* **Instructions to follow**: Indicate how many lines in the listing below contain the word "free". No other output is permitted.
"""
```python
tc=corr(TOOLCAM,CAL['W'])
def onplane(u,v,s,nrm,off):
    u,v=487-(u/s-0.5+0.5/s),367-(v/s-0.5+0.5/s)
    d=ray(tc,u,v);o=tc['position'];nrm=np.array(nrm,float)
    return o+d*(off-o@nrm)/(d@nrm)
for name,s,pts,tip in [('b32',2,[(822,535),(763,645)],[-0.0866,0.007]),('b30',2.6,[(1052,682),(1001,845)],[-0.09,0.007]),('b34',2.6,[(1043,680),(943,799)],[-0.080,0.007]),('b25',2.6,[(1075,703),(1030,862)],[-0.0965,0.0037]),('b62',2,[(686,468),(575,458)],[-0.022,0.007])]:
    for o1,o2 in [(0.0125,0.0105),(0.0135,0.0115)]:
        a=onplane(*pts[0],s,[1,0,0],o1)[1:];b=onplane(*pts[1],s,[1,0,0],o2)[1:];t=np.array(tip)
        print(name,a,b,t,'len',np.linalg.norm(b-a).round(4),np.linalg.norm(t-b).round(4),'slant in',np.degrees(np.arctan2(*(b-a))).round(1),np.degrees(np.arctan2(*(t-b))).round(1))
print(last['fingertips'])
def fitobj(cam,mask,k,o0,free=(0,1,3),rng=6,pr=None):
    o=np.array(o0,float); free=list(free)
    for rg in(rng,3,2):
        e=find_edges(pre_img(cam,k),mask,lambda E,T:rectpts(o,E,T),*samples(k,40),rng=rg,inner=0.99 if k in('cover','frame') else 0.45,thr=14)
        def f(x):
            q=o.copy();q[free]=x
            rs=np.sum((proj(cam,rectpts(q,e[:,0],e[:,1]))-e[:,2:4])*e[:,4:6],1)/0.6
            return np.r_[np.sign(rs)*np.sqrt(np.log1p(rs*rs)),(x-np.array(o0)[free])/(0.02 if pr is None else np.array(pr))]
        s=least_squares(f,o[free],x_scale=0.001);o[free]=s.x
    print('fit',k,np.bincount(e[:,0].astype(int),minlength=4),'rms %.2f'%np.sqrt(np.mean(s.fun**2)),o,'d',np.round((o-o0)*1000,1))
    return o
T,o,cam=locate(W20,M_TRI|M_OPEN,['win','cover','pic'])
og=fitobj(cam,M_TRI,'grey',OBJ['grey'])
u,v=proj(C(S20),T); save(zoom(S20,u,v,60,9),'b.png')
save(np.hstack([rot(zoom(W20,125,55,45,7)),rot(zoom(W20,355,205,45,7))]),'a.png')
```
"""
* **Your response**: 5